Nous l’avons montré à de multiples reprises et depuis des années : dans le monde de la chasse, les participants ainsi que les dirigeants des fédérations de chasse se croient tout permis. En effet, on ne compte plus les passe-droits dont ils bénéficient. Il n’y a qu’à voir combien ils sont courtisés à chaque campagne électorale... Pourtant, la population développe année après année un sentiment anti-chasse croissant, et se sent de moins en moins en sécurité à proximité des zones où la chasse est autorisée (sondages IPSOS/One Voice de septembre 2021 et d’octobre 2018).

Quand il s’agit des chiens, les chasseurs parlent d’amour...

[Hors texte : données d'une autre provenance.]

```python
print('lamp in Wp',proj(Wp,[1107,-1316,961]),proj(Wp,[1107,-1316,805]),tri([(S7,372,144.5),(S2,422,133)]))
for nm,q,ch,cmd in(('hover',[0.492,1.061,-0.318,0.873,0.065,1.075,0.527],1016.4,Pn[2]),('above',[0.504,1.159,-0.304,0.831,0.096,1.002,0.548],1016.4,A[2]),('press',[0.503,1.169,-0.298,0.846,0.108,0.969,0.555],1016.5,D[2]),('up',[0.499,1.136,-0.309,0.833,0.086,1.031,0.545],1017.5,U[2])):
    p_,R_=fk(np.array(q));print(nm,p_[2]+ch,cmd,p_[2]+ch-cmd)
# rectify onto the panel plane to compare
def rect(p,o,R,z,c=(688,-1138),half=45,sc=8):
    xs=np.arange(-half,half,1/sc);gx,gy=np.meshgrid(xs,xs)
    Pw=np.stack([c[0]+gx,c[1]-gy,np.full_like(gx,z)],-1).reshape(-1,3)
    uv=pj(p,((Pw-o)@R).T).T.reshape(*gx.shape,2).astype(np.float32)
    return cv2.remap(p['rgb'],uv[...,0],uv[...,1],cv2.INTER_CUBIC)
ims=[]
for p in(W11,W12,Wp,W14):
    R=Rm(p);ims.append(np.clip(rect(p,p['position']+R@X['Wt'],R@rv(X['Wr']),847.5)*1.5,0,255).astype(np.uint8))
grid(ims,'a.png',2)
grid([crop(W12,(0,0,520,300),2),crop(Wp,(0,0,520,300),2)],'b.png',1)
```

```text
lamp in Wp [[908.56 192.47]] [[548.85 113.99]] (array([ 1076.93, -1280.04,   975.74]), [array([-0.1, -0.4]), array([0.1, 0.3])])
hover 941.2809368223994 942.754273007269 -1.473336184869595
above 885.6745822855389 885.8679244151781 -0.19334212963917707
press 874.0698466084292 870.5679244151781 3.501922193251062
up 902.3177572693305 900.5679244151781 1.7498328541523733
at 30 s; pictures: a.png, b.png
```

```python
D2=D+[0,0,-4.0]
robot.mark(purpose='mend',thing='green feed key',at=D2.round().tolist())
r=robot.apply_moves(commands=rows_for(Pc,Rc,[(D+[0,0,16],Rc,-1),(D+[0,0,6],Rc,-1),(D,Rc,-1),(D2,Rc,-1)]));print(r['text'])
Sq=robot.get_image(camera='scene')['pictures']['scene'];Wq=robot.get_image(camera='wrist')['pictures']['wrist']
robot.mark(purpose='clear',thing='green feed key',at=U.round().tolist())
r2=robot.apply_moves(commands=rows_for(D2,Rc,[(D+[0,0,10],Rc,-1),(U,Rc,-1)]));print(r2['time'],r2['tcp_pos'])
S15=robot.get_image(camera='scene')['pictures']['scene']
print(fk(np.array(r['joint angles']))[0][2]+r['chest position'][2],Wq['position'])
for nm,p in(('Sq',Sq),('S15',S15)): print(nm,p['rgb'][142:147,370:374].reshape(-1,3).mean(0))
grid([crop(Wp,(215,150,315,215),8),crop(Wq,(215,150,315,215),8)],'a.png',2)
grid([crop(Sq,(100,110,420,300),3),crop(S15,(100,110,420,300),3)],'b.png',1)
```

En réalité, les chiens sont violemment rudoyés quand ils n’obéissent pas au doigt et à l’œil. Ils sont remisés dans des chenils extérieurs à l’année, affublés fréquemment de colliers anti-aboiements électrifiés, ne recevant en guise d’ « amour » que leur pitance.

Nos enquêteurs l’ont vu, pendant la saison de chasse : ils sont surexploités, comme du matériel agricole. Ils sont préparés à l’avance, sous-alimentés. Et pendant la chasse ils doivent être performants, sous peine d’être la cible de la colère des chasseurs. Souvent nous les voyons, isolés, perdus, errant dans les champs et sur les routes, se mettant ainsi en danger, quand ils ne meurent pas de fatigue, assoiffés sur le bas-côté...

Certains reçoivent, comme les riverains ou automobilistes, des balles perdues, quand il ne s’agit pas d’erreurs directes d’identification de cible dont les chasseurs sont familiers. Pourquoi sinon, avant chaque battue, les consignes de sécurité mettent-elles un point d’honneur à souligner lourdement d’y faire attention, anecdotes tragiques à la clé (voir notre vidéo) ? Les chiens se trouvent aussi en première ligne face aux animaux traqués qui tentent par tous les moyens de survivre.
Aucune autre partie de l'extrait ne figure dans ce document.